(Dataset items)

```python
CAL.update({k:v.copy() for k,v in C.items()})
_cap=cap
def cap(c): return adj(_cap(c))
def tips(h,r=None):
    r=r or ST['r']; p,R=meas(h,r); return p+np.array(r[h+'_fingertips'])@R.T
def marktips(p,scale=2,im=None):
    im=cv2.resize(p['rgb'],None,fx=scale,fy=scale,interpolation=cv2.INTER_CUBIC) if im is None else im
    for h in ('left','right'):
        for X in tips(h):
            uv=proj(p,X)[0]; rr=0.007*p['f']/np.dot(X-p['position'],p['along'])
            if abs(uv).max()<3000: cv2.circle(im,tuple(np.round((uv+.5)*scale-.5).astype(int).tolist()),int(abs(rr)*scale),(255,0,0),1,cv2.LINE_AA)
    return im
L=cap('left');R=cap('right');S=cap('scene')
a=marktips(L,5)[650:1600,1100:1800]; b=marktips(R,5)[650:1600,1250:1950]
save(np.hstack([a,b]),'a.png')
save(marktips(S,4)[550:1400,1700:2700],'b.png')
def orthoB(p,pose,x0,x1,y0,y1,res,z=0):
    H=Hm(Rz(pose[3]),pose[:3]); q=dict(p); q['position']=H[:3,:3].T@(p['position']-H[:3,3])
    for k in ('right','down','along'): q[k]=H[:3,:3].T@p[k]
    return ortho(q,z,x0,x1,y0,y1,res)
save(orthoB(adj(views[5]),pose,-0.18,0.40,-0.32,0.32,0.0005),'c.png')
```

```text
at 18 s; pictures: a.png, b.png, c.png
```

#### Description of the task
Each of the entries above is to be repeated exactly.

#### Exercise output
```python
CAL.update({k:v.copy() for k,v in C.items()})
_cap=cap
def cap(c): return adj(_cap(c))
def tips(h,r=None):
    r=r or ST['r']; p,R=meas(h,r); return p+np.array(r[h+'_fingertips'])@R.T
def marktips(p,scale=2,im=None):
    im=cv2.resize(p['rgb'],None,fx=scale,fy=scale,interpolation=cv2.INTER_CUBIC) if im is None else im
    for h in ('left','right'):
        for X in tips(h):
            uv=proj(p,X)[0]; rr=0.007*p['f']/np.dot(X-p['position'],p['along'])
            if abs(uv).max()<3000: cv2.circle(im,tuple(np.round((uv+.5)*scale-.5).astype(int).tolist()),int(abs(rr)*scale),(255,0,0),1,cv2.LINE_AA)
    return im
L=cap('left');R=cap('right');S=cap('scene')
a=marktips(L,5)[650:1600,1100:1800]; b=marktips(R,5)[650:1600,1250:1950]
save(np.hstack([a,b]),'a.png')
save(marktips(S,4)[550:1400,1700:2700],'b.png')
def orthoB(p,pose,x0,x1,y0,y1,res,z=0):
    H=Hm(Rz(pose[3]),pose[:3]); q=dict(p); q['position']=H[:3,:3].T@(p['position']-H[:3,3])
    for k in ('right','down','along'): q[k]=H[:3,:3].T@p[k]
    return ortho(q,z,x0,x1,y0,y1,res)
save(orthoB(adj(views[5]),pose,-0.18,0.40,-0.32,0.32,0.0005),'c.png')
```

```text
at 18 s; pictures: a.png, b.png, c.png
```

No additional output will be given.